In one radio message, a Russian soldier reportedly informs another how he and others shot dead a person on a bicycle. In another message a speaker allegedly recounts how the Russian military interrogated enemy soldiers before killing them.

Overnight, Russia kept up its barrage on several cities, striking fuel storage sites around Mykolaiv, Zaporizhzhia, Kharkiv and Chuguev using cruise missiles fired from ships in the Black Sea.

A Ukrainian naval vessel caught fire under unclear circumstances in the besieged port city of Mariupol, satellite photos from Planet Labs PBC analyzed Thursday by The Associated Press show.

Mariupol has experienced some of the war's greatest deprivations, and the mayor said Wednesday that more than 5,000 civilians have been killed there, including 210 children.
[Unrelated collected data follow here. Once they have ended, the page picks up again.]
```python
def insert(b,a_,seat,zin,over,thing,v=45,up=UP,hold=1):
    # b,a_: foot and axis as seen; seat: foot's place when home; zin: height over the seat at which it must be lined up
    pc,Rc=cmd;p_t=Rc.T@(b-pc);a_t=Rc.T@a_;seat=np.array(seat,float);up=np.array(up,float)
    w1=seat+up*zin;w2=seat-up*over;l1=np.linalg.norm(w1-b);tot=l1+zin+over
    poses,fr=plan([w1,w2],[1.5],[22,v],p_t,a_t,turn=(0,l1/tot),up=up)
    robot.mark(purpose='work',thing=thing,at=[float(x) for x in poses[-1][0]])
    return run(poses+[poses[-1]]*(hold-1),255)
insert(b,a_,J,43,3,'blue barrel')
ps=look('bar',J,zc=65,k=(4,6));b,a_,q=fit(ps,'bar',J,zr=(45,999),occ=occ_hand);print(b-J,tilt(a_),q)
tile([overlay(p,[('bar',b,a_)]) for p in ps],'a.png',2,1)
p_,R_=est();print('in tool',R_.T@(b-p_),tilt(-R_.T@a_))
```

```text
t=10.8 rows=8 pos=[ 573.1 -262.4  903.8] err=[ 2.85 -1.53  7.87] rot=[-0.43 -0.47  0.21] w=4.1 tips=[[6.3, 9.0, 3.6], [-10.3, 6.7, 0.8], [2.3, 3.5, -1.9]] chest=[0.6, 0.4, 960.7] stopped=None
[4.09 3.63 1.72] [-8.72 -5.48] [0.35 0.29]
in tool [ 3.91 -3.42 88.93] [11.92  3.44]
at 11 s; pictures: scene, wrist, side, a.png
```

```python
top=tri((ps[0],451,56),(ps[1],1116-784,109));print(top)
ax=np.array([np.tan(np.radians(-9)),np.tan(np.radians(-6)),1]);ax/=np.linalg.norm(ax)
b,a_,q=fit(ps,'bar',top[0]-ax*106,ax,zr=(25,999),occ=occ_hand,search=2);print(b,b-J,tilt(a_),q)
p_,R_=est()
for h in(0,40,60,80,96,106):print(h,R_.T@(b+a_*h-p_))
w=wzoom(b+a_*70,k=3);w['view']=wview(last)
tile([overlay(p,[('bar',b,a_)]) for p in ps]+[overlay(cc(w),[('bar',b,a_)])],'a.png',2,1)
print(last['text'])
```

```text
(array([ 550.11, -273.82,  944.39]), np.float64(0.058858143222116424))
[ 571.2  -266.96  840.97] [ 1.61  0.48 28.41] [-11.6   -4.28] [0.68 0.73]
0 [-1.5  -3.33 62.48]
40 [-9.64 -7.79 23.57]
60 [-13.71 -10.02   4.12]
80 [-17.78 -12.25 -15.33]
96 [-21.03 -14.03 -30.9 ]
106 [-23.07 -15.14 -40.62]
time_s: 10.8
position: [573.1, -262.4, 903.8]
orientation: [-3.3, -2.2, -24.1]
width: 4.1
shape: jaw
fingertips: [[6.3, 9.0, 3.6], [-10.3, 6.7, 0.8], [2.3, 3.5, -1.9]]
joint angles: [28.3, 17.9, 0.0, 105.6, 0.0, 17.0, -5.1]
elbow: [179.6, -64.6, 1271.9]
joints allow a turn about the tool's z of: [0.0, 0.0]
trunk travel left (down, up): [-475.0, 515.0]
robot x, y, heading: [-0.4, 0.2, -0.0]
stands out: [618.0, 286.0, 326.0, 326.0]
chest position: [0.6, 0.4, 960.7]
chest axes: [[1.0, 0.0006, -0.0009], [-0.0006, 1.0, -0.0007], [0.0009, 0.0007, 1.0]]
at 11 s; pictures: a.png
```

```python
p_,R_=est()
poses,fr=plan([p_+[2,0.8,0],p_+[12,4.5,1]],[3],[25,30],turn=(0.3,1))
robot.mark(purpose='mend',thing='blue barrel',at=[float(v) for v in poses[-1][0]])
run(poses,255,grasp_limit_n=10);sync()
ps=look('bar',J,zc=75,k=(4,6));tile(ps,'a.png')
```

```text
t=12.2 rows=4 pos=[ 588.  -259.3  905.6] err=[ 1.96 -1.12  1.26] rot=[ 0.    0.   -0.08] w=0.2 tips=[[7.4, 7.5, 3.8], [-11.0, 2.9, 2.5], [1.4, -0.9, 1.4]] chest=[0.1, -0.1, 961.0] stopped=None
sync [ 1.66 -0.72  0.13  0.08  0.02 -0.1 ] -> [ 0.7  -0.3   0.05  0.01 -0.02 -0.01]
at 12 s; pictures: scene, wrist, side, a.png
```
Russian forces are fighting street by street to capture the city; doing so would allow it to secure a land corridor to the Crimean Peninsula, which Moscow seized from Ukraine in 2014.

Since the war started, Russia and Ukraine have held talks, both by video link and in person, but have not found common ground to end the fighting.

Russian Foreign Minister Sergey Lavrov on Thursday accused Ukraine of backtracking on proposals it had made over Crimea and Ukraine’s military status. Lavrov accused Washington and its allies of pushing Ukraine to keep fighting, but said Russia intended to continue the talks.


Schreck reported from Kyiv, Ukraine. Associated Press journalists around the world contributed to this report.